The procedure was repeated from a seated position, with much the same result. Thrown with less force, only one piece was broken from the glass. Both pieces remained on the hearth. Belami arose and ground them into the stone apron with his heel. “That’s demmed odd,” he said, frowning at the powdered glass.

“Don’t see why. What did you think was going to happen, heaving good glasses at a stone fireplace?” Pronto asked in a huff. “Bound to break. Even I know that.”

Deirdre, suspecting some deeper meaning, went to stare at the mess. “What is it? What are you thinking?” she asked him.

“The quantity isn’t right. He didn’t break two glasses and grind up one.”

“Demmed unnecessary to break even one,” Pronto told him.

“Maybe he ground a part of the one broken glass into powder,” Deirdre suggested. “The stem, perhaps.”

“Could be he broke a smaller glass than that you just smashed,” Pronto contributed.

“That’s a possibility. I must get to my laboratory now and do some weighing and testing—see what residue, if any, remains with the powdered glass. There were wine dregs on the other; some pieces were large enough to hold droplets,” Belami said. He stood gazing at the two separate piles of glass remains, rubbing his chin.
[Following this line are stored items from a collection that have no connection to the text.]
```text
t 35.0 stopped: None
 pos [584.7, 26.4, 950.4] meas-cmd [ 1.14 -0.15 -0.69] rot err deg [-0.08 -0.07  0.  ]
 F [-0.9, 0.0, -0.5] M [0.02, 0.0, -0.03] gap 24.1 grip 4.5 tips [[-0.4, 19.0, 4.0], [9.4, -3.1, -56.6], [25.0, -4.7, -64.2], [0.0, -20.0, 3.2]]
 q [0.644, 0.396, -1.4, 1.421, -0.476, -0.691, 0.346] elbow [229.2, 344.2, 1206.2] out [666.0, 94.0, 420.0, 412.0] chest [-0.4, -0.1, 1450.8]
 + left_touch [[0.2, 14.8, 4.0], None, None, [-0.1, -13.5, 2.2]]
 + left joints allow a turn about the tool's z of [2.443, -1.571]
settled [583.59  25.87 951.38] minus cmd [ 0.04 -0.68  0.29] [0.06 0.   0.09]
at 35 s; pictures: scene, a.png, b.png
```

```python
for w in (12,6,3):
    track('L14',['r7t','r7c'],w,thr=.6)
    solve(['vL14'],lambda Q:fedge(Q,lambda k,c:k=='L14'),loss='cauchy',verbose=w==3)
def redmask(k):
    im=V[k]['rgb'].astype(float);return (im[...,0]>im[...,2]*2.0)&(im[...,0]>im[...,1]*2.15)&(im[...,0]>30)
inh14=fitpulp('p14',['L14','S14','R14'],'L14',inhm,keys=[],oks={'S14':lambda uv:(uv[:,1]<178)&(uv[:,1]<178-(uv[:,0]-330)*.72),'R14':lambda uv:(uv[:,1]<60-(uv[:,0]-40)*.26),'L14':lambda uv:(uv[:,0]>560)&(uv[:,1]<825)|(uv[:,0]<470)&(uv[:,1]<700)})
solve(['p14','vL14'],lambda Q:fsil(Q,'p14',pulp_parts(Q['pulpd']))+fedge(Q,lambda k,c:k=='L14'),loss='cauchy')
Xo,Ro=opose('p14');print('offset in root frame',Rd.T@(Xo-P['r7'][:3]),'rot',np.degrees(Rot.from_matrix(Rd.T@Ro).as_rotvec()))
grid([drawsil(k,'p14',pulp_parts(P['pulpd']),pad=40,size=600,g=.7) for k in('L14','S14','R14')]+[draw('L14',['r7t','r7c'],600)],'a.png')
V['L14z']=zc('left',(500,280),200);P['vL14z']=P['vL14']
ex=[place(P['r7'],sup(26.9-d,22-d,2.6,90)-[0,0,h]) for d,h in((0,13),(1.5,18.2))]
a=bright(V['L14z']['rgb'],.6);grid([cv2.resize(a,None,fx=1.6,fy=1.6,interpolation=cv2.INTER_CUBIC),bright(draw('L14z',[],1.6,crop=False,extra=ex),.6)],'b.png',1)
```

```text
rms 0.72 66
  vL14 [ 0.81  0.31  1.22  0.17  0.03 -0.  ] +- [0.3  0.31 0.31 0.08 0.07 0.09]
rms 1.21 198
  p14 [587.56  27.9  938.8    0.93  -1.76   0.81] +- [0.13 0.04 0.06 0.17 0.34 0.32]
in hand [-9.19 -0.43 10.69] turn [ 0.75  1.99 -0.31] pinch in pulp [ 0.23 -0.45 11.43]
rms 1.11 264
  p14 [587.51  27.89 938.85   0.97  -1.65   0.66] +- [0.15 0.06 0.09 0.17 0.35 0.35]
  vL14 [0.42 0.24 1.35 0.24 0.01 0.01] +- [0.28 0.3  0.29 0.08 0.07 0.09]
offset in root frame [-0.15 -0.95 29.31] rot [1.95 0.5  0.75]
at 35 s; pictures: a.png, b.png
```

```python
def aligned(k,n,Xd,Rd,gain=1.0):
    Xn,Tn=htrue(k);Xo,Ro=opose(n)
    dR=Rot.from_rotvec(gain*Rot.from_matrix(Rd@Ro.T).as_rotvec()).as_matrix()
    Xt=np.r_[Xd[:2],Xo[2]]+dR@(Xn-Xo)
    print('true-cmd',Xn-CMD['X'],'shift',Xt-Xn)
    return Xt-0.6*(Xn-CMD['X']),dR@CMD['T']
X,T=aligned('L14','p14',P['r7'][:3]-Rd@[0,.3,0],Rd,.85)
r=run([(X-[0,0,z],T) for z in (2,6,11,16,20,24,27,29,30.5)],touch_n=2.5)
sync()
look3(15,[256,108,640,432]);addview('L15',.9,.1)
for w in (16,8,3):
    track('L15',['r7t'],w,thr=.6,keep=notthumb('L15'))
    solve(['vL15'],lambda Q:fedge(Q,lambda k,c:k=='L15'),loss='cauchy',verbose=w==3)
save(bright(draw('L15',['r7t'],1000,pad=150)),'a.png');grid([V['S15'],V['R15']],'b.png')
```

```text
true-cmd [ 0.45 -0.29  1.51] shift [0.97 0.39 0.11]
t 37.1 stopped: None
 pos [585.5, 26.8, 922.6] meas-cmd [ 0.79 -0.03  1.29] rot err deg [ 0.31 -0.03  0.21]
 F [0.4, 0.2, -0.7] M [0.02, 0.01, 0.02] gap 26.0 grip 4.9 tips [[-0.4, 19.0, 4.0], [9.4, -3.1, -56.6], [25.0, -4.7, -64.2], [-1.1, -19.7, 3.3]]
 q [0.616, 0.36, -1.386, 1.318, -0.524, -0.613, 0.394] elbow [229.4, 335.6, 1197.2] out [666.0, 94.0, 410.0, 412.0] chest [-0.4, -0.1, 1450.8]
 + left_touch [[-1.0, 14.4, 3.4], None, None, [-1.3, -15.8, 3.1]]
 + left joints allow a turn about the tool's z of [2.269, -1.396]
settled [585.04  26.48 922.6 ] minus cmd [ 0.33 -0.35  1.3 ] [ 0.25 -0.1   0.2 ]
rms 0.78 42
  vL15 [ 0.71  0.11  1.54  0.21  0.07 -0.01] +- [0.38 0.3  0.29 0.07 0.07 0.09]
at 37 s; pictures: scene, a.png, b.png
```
“I’ll sweep it up, shall I?” Deirdre offered, reaching for the broom on the hearth.

“No! No, it must be done carefully. I want to keep the two glasses entirely separate, as I did in Lenore’s room.”

“If there were two people in that room at midnight, then who do you think the other was?” Deirdre asked. There was no doubt in her own mind. She wanted so much for Lady Lenore to be guilty that she easily convinced herself it was so.

“Whoever was on the roof when I arrived,” Belami said. “I believe Bidwell was upstairs, as he claims, and he let his henchman down via the attic stairs, to execute the robbery, while he stood guard above, opening and closing windows and so on. That window in the upper hall—it would have remained open had Bidwell himself gone out it and returned through the downstairs parlor. No one, none of the servants, has mentioned finding it open. Bidwell arranged to gather up the necessary disguise and gun, and left them in the parlor for his friend.”